Heat shock protein 90 (Hsp90) drugs have been tested successfully in clinical trials for breast cancer, lung cancer, leukemia, multiple myeloma, and gastric cancer. Now, it appears Hsp90 drugs may have a role in combating prostate cancer, kidney cancer, and other urologic cancers.
Researchers at the SUNY Upstate Medical University are now reporting in Cell Reports that they have found a key cellular enzyme (c-Abl) may be an effective drug target in cancer cells for urologic cancers.1 They report that these findings may be of paramount interest to clinicians because kidney cancer, in particular, is known to be resistant to current chemotherapy and radiation. The new findings may lead to new therapies for combating kidney cancer and prostate cancer, and they are therapies that are already in development.
In this study, researchers uncovered a mechanism whereby the key cellular enzyme Hsp90 could disengage from its role as chaperone of cancer cells. By acting as a guardian of cancer cells, the role of Hsp90 is to help cancer cells grow and thrive. This disruption is essential to halt the growth and kill the cancer cells.

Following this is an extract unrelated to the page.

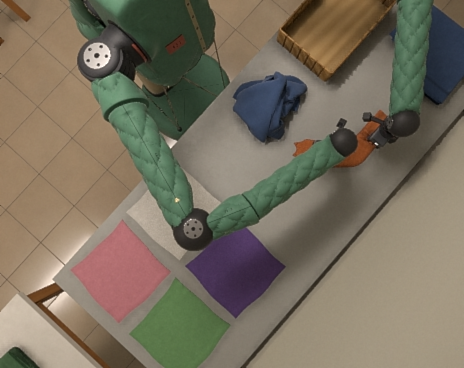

Previous research showed that the disruption of Hsp90 from its activator (Aha1) sensitizes cancer cells to Hsp90 drugs. The Upstate researchers used specific compounds aiming at the regulator of Aha1(c-Abl1) to successfully disconnect Aha1 from Hsp90. With the regulator Aha1 disrupted, they were able to show that Hsp90 drugs can be used more effectively in inhibiting kidney cancer cells growth.
“This type of study brings Hsp90 drugs closer to a clinical trial testing in kidney cancer patients,” said lead study investigator Mehdi Mollapour, PhD, who is an assistant professor of urology and biochemistry and molecular biology at SUNY Upstate Medical University, Syracuse, NY. Mollapour said these findings will not only help enhance the efficacy of Hsp90 drugs in the clinic, but also lay a foundation for future studies aiming to understand combination therapy with Hsp90 drugs.2
Hsp90 inhibitors are currently under investigation in clinical trials in a variety of cancer patients and so investigators are searching for novel strategies to enhance their efficacy.The researchers write that “Our data also provide an explanation for previous findings on the synergistic effects of the combination of imatinib (STI571, Glivec, and Gleevec) plus 17-AAG on chronic myeloid leukemia (CML) cell lines (Radujkovic et al., 2005).” They further state that fusion of bcr-abl gene is associated with CML and imatinib can sensitizes CML cell lines to 17-AAG.2
About 61,000 new cases of kidney cancer are diagnosed each year and approximately 14,000 people die from the disease. The most common form of kidney cancer is renal cell carcinoma (RCC) and it is highly resistant to systemic chemotherapy.
- Geddes D. (2015). Upstate researchers find key cellular enzyme could be effective drug target in urologic cancer cells. Upstate Medical University.
- Dunn DM, Woodford MR, Truman AW, et al. (2015). c-Abl Mediated Tyrosine Phosphorylation of Aha1 Activates Its Co-chaperone Function in Cancer Cells. Cell Reports/Science Direct, Aug 11;12(6):1006-18.